[ad_1]
“Angka korban terkait konflik dalam laporan ini bukan sekadar kumpulan angka abstrak, tetapi mewakili individu manusia,” Komisaris Tinggi PBB untuk Hak Asasi Manusia Michelle Bachelet mengatakan, dalam siaran pers.
“Dampak dari pembunuhan masing-masing dari 306.887 warga sipil ini akan memiliki dampak yang mendalam dan bergema pada keluarga dan komunitas tempat mereka berasal”.
Menghitung kerugian
Diamanatkan oleh PBB Dewan Hak Asasi Manusialaporan tersebut mendokumentasikan 143.350 kematian warga sipil secara rinci, ditingkatkan dengan teknik statistik tuduhan dan beberapa sistem estimasiuntuk menghubungkan titik-titik pada informasi yang hilang.
Dengan menggunakan teknik ini, 163.537 kematian warga sipil diperkirakan telah terjadi, untuk menghasilkan perkiraan baru yang mencolok.
“Pekerjaan organisasi masyarakat sipil dan PBB dalam memantau dan mendokumentasikan kematian terkait konflik adalah kunci dalam membantu keluarga dan komunitas ini menegakkan kebenaran, mencari pertanggungjawaban dan mencari solusi yang efektif,” kata Ms. Bachelet. “Analisis ini juga akan memberikan pengertian yang lebih jelas tentang tingkat keparahan dan skala konflik”.
‘Hasil langsung dari perang’
Laporan tersebut juga memisahkan data untuk kematian yang terdokumentasi, termasuk berdasarkan usia, jenis kelamin, tahun, provinsi, mereka yang mungkin bertanggung jawab, dan jenis senjata yang digunakan.
Perkiraan 306.887 diterjemahkan menjadi rata-rata 83 warga sipil yang menderita kematian akibat kekerasan setiap hari selama dekade ini – mewakili “mengejutkan 1,5 persen dari total populasi,” menurut laporan.
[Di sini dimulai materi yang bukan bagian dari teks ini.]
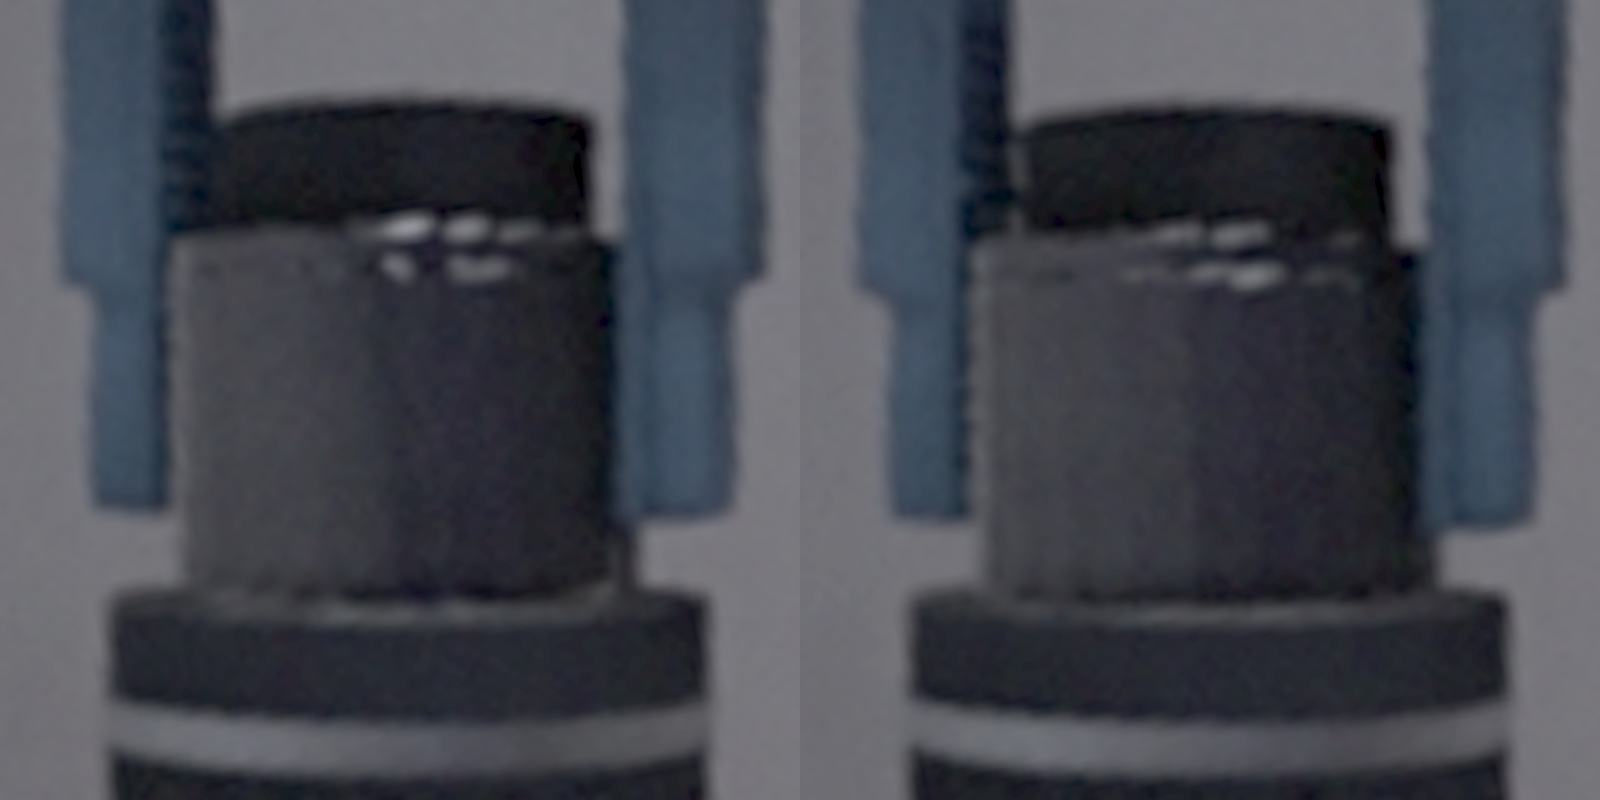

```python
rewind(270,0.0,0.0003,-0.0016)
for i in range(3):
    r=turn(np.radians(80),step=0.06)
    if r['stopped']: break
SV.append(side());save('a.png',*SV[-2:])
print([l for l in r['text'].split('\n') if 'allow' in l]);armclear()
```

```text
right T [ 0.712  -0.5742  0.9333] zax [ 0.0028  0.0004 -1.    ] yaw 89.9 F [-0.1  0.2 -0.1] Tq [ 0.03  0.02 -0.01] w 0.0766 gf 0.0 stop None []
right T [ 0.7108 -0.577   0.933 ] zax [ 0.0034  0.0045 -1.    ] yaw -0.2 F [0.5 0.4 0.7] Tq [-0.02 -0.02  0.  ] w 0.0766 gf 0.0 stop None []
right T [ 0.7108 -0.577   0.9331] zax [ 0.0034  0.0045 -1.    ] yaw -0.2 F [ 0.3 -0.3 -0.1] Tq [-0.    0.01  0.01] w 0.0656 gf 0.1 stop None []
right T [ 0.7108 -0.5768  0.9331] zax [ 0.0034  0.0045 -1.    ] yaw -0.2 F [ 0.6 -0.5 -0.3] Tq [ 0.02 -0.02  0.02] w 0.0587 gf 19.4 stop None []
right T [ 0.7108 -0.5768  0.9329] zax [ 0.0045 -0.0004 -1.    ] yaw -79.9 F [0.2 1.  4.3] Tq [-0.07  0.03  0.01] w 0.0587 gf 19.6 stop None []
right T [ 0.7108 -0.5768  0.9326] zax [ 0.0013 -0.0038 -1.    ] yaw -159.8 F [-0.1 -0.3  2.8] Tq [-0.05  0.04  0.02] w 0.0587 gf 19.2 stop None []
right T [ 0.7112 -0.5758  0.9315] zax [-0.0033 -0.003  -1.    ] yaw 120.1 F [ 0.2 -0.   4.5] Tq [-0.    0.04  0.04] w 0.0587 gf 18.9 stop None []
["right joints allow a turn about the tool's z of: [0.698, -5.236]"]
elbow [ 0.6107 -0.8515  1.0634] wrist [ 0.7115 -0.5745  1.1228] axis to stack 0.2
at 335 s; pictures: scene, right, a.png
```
Hal ini juga memicu kekhawatiran serius tentang “the kegagalan para pihak dalam konflik untuk menghormati norma-norma hukum humaniter internasional tentang perlindungan warga sipil”.
“Biar saya perjelas, ini adalah orang-orang yang terbunuh sebagai akibat langsung dari operasi perang. Ini tidak termasuk lebih banyak lagi warga sipil yang meninggal karena kehilangan akses ke perawatan kesehatan, makanan, air bersih dan hak asasi manusia penting lainnya, yang masih harus dinilai,” kata Komisaris Tinggi.
Pekerjaan berlanjut
Laporan tersebut menetapkan tantangan dalam mencatat korban selama konflik, di luar risiko langsung bagi mereka yang mencoba mengakses situs serangan.
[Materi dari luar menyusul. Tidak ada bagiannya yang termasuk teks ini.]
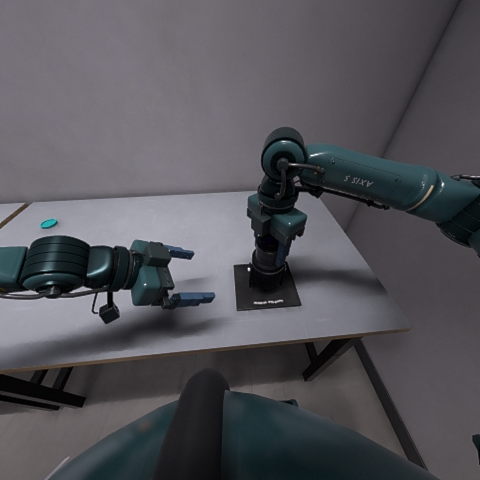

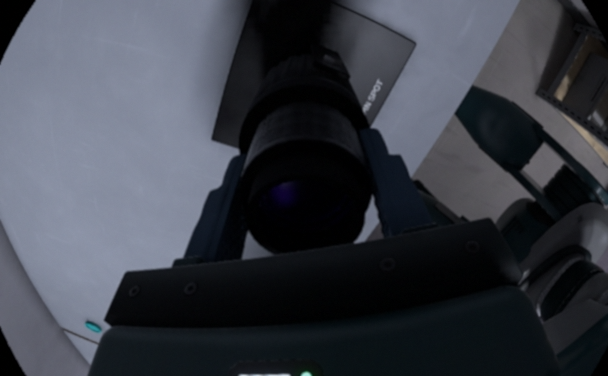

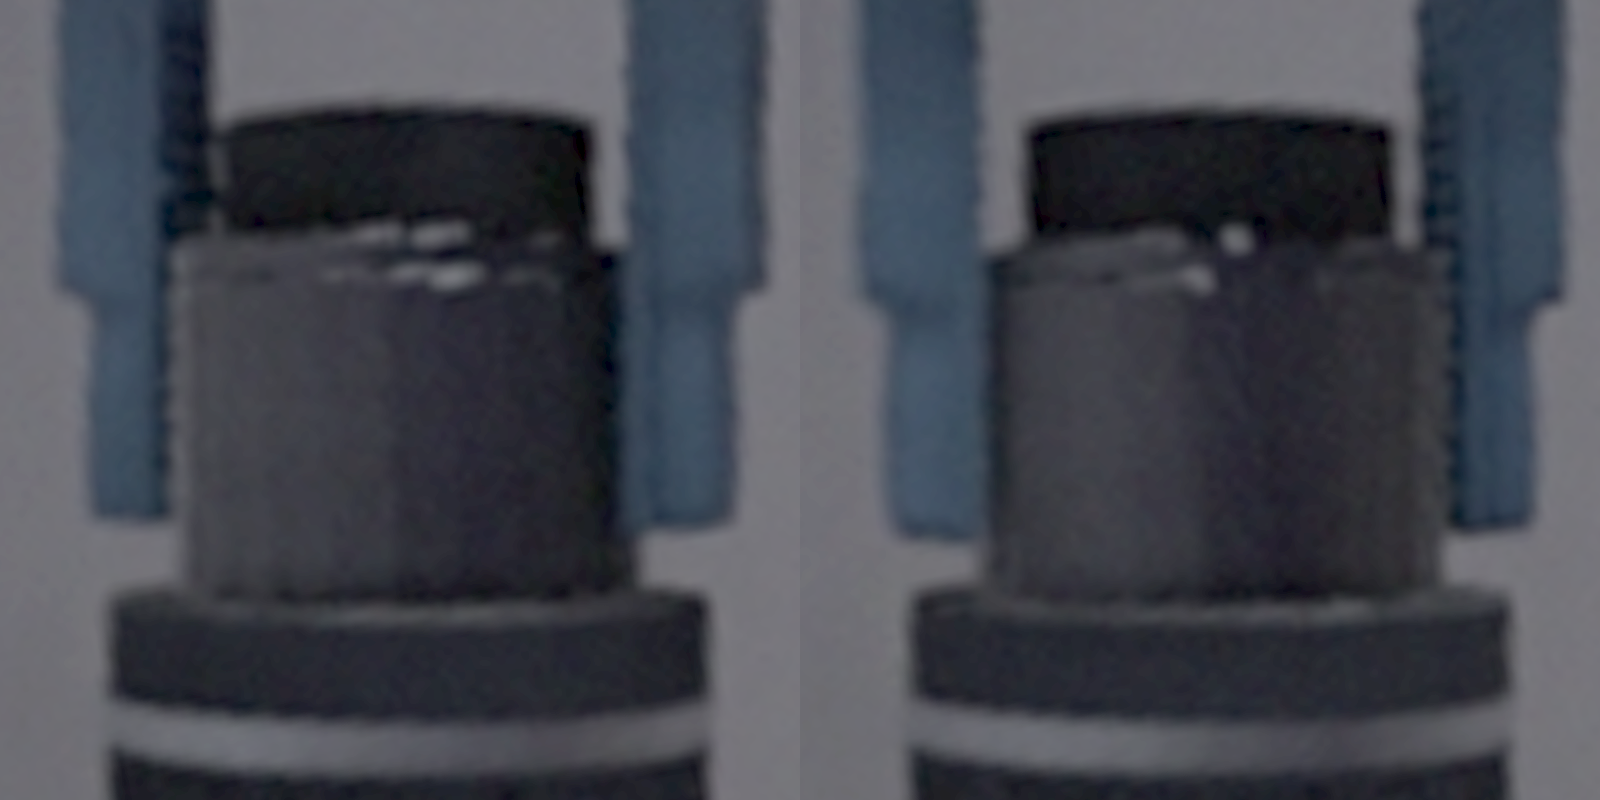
“Di mana aktor masyarakat sipil melakukan perekaman korban, upaya … dapat membahayakan perekam itu sendiri. Mereka juga menghadapi banyak tantangan dalam upaya dokumentasi mereka, termasuk runtuhnya jaringan informasi mereka yang biasa saat orang-orang berpindah, mengungsi atau di daerah di mana ada penutupan informasi umum; terbatasnya, atau kurangnya, akses ke data seluler, Internet, dan listrik untuk mengumpulkan dan mengirimkan informasi; pembatasan gerakan mereka; dan pengawasan,” kata laporan itu.
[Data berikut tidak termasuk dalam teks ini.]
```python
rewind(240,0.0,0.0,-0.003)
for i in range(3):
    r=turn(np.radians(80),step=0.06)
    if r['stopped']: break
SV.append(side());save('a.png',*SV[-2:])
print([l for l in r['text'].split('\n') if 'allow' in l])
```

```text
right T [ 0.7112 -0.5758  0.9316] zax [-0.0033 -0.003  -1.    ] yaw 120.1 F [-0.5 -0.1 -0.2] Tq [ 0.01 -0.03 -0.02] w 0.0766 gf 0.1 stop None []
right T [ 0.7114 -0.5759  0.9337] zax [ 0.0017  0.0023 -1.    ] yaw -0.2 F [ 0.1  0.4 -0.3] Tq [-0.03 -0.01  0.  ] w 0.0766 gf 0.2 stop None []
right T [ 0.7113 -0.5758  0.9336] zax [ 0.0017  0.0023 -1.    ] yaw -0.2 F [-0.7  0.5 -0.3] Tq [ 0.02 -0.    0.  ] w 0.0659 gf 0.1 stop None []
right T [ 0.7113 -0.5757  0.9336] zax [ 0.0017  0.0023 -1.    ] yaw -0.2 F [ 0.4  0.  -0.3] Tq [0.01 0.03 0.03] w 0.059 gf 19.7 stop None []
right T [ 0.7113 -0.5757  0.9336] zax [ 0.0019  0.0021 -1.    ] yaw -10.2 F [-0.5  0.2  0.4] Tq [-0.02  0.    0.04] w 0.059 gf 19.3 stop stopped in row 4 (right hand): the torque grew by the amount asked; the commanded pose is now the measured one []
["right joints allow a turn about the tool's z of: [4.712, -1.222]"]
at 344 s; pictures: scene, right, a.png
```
Informasi yang berkaitan dengan periode yang berbeda selama 10 tahun yang tercakup, bersumber dari berbagai pusat hak asasi manusia lokal serta catatan pemerintah dan dari OHCHR diri.
Individu, keluarga, ‘di pusat’
Proses ditempatkan “individu, keluarga dan komunitas mereka di pusat dengan memastikan bahwa mereka yang terbunuh tidak dilupakan, dan bahwa informasi tersedia untuk proses yang terkait dengan akuntabilitas dan untuk mengakses berbagai hak asasi manusia, ”kata laporan itu.
“Kecuali dan sampai konflik berakhir, ada risiko kematian warga sipil yang berkelanjutan. Oleh karena itu, sangat penting bahwa semua Negara, Perserikatan Bangsa-Bangsa dan masyarakat sipil menggunakan semua cara yang tersedia untuk mengakhiri konflik dan mendukung transisi menuju perdamaian.”